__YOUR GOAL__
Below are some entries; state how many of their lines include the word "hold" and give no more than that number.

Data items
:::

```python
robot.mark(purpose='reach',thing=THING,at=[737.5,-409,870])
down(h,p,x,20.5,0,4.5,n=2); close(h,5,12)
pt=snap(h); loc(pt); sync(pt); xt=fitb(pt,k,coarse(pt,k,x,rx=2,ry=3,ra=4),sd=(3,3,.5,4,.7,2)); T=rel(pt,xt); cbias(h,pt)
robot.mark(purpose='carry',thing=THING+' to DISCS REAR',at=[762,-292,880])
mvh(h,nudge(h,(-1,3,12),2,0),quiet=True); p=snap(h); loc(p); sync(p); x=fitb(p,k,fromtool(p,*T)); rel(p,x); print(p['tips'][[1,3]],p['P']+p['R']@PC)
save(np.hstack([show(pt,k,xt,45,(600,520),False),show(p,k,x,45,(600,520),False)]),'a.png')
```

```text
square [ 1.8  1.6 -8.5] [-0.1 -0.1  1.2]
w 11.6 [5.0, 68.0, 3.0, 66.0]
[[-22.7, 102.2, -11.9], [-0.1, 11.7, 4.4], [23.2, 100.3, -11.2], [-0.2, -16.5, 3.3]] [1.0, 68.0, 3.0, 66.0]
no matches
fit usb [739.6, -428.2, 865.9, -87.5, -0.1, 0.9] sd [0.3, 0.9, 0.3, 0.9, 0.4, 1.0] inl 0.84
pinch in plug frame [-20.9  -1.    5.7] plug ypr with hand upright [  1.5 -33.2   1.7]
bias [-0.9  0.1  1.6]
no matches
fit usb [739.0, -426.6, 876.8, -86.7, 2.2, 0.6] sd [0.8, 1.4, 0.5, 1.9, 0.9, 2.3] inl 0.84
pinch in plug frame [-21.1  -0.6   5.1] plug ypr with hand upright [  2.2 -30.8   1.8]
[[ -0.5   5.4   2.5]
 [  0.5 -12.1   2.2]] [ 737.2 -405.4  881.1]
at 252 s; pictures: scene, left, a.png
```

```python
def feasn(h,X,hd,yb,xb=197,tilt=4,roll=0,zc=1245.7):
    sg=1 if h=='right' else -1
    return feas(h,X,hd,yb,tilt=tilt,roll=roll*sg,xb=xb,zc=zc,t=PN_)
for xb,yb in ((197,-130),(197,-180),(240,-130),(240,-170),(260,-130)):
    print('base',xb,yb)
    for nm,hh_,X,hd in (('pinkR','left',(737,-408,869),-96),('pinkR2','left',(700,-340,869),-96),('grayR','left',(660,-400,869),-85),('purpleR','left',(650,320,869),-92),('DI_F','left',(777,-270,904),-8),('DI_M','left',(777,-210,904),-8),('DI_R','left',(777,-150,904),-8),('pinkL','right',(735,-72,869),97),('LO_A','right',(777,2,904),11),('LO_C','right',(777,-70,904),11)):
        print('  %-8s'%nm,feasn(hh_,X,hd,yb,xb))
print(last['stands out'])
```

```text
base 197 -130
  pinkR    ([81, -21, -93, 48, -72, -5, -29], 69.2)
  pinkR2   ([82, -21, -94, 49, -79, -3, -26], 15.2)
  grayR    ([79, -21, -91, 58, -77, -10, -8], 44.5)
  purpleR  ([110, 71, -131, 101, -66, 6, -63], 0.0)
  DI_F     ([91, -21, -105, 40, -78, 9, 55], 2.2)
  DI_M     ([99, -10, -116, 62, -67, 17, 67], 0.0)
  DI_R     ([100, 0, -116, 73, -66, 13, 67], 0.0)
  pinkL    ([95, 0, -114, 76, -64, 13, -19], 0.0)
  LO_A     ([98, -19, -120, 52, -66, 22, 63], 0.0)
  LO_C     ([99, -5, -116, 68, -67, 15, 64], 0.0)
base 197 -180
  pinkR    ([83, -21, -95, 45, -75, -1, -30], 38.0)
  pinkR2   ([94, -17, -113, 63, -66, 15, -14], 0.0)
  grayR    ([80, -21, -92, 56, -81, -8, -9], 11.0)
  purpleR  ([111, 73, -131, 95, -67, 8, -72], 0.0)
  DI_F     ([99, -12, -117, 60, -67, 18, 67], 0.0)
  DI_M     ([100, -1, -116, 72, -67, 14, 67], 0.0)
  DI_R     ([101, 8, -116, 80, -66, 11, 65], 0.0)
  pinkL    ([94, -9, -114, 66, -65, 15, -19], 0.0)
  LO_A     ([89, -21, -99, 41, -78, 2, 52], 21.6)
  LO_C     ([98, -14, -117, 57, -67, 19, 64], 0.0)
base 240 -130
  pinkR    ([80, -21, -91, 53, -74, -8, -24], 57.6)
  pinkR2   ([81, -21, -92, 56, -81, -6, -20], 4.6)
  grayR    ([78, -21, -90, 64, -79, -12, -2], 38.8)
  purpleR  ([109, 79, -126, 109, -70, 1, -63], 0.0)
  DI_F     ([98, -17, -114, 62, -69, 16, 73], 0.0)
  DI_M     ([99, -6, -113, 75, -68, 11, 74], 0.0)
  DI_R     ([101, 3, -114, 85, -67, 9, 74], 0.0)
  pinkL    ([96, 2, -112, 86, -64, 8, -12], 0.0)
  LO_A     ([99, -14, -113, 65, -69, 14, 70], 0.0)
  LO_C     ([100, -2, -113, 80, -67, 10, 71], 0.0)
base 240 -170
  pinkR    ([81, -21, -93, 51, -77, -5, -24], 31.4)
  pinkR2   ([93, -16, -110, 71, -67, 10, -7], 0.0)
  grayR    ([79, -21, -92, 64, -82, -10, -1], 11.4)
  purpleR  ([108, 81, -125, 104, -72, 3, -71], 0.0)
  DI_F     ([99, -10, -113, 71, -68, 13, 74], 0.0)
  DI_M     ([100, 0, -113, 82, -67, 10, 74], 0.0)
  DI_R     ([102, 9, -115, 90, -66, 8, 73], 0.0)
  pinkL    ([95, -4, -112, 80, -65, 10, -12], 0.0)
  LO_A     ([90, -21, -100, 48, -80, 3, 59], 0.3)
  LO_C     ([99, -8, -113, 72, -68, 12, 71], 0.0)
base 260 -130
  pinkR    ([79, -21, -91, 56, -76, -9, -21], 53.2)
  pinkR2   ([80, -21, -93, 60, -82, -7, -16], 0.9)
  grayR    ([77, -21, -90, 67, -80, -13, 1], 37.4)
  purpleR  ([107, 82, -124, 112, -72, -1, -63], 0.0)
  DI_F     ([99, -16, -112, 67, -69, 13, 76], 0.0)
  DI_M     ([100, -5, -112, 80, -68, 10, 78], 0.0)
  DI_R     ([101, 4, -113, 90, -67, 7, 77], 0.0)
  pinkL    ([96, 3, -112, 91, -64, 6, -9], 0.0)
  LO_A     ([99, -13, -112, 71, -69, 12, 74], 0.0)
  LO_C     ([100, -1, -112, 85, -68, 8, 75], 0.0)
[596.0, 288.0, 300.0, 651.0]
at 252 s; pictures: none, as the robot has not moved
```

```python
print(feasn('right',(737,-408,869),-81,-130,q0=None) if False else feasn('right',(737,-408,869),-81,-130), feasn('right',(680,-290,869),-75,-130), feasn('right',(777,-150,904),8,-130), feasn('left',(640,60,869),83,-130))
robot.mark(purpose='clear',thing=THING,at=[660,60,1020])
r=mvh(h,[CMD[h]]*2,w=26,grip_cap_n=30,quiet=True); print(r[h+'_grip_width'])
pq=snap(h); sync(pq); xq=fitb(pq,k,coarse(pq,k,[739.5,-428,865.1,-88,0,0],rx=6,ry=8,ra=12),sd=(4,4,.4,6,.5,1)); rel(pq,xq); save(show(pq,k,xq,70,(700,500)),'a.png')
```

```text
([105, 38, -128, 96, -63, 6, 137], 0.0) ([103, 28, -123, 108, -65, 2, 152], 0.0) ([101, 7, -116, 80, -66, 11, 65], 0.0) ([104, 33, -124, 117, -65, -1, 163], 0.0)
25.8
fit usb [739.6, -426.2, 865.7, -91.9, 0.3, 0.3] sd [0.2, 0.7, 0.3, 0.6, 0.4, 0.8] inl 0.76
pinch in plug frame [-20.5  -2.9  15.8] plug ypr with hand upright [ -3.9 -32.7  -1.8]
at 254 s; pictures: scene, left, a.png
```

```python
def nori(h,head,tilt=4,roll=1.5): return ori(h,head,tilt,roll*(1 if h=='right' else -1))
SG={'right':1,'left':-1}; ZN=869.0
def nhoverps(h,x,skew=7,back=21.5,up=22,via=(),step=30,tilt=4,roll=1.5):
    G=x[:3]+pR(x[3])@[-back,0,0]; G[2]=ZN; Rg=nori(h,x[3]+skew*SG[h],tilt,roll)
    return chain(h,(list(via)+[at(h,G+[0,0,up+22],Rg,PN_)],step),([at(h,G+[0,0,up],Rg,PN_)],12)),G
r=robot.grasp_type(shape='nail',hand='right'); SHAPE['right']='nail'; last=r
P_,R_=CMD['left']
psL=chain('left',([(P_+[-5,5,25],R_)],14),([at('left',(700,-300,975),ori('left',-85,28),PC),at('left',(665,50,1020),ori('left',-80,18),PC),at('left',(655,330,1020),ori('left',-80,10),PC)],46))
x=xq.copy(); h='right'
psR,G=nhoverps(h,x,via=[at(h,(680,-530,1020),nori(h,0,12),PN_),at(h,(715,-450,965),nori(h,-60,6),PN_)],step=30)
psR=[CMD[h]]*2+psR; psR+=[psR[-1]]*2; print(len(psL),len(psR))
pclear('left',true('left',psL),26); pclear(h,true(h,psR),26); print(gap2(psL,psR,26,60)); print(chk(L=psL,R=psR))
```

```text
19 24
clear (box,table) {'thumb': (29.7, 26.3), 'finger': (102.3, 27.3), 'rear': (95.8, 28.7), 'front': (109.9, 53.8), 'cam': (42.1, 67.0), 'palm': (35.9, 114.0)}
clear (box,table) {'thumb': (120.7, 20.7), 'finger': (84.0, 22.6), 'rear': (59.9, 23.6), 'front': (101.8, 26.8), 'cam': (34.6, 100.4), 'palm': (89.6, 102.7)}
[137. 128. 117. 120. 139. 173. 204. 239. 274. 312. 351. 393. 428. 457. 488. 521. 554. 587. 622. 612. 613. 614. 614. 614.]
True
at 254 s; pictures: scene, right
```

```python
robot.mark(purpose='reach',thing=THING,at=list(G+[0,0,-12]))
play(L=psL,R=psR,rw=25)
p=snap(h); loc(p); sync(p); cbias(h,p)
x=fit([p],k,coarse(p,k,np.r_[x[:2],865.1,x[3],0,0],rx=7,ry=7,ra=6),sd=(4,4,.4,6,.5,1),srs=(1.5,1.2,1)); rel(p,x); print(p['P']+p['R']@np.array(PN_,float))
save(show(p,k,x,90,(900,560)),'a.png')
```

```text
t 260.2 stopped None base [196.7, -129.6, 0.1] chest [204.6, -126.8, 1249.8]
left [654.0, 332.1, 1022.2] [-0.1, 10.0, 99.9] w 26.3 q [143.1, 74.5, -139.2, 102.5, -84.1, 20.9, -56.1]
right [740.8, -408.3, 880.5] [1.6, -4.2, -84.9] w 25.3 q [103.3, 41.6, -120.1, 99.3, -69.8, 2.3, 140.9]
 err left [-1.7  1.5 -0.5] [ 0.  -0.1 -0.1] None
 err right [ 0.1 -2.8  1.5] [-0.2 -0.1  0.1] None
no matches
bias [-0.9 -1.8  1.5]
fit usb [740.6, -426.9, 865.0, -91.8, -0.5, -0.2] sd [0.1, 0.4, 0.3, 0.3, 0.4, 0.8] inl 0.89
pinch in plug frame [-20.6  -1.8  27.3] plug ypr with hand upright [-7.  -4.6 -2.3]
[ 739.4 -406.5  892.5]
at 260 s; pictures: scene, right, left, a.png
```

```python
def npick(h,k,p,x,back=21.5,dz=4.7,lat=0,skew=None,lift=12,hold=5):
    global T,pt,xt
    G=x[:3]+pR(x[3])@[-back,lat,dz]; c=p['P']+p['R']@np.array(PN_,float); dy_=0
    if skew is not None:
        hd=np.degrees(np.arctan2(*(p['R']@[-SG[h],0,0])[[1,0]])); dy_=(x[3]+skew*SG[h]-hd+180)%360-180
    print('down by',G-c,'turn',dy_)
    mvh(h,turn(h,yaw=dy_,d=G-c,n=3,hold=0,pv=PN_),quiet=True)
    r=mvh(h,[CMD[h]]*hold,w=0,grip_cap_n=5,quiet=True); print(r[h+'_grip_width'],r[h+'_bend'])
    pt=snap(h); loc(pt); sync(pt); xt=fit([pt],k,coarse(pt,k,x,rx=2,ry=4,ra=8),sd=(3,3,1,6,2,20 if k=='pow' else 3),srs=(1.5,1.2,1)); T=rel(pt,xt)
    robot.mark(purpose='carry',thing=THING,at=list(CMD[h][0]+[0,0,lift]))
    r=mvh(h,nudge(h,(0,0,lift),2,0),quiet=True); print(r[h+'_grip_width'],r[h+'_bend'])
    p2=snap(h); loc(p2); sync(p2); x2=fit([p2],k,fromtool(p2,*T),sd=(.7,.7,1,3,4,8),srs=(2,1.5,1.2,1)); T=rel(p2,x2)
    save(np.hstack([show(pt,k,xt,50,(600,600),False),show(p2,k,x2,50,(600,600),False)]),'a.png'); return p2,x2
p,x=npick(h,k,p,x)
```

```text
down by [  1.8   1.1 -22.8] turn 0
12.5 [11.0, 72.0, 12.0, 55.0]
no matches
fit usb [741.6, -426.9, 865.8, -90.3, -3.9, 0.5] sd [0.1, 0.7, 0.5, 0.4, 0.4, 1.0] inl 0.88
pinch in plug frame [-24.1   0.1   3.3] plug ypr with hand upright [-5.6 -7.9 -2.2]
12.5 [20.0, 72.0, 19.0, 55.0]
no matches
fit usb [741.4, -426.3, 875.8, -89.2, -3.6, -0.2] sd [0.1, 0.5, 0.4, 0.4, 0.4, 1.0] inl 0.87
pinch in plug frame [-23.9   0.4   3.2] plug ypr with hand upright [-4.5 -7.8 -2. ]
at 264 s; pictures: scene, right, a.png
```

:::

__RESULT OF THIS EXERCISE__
3